This young correspondent is bulldoggish in defending minimum wages.

Mr. A___:

I’m curious why you’re so attached to the case for the minimum wage.

I can understand why labor unions support the minimum wage. (By making the competition artificially costly, it boosts demand for higher-paid unionized workers.) I can understand why well-meaning but economically uninformed people support it. (Failing to understand the causes and consequences of prices and wages, minimum wages strike them as sensible.) I can understand why politicians support the minimum wage. (As H.L. Mencken noted, they’d support cannibalism if they believed that doing so would improve their electoral prospects.)

But I cannot understand why any well-meaning person well-trained in economics supports such legislation.

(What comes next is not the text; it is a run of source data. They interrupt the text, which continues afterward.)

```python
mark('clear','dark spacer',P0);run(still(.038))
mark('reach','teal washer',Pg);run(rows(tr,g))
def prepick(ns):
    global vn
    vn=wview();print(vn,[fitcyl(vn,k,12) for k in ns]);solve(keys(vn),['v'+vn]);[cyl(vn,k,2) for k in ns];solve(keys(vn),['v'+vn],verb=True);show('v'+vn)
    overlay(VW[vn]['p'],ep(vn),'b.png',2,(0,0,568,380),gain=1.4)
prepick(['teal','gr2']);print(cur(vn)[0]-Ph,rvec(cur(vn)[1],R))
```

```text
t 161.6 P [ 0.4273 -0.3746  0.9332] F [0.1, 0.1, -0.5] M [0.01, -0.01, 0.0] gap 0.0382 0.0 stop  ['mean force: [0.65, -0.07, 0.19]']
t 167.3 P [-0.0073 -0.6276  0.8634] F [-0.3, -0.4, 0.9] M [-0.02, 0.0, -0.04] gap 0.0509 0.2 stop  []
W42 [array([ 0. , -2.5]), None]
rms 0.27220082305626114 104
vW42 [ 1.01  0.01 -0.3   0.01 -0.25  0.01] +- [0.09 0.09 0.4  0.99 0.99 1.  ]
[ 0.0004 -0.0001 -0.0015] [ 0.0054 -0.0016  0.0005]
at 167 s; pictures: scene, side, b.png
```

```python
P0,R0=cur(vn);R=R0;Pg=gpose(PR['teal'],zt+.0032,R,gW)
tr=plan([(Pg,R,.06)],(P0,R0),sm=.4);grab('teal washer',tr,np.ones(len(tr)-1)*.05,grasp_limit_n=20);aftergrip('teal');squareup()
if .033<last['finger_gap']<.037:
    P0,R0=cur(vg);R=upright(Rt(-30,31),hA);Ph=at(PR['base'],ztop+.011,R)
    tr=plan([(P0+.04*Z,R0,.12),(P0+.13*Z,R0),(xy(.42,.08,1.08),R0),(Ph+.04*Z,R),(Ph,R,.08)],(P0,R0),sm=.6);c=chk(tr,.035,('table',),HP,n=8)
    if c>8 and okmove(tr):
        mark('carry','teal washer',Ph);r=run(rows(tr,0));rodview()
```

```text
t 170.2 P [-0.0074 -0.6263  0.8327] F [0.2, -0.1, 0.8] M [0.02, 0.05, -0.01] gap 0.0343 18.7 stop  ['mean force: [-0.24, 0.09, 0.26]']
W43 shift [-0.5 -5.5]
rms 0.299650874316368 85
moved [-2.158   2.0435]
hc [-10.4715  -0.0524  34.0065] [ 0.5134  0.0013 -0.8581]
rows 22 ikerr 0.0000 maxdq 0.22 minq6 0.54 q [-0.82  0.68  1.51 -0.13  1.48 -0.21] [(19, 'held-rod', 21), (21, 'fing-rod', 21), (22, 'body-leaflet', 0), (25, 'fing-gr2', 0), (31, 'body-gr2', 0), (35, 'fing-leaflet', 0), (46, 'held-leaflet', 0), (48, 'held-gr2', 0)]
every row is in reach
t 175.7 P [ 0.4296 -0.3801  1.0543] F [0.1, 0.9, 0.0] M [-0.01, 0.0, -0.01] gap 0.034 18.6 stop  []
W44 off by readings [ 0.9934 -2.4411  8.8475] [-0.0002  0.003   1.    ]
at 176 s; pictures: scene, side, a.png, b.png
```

Pardon me for being blunt: Whenever I encounter a well-meaning economist claim that government-enforced minimum wages are an effective means of improving the economic lot of low-paid workers, my reaction is the same as it would be were I to encounter a well-meaning physician claim that an effective means of weight-loss for overweight people is to cut off their legs just beneath the knees. Problem solved: each overweight person now weighs less than before!

And just as my assessment of this physician would not improve if he explains that, in theory, it’s possible that all overweight people have gangrenous lower limbs requiring amputation, my assessment of pro-minimum-wage economists does not improve when they explain that it’s possible that all or most employers of low-wage workers have monopsony power.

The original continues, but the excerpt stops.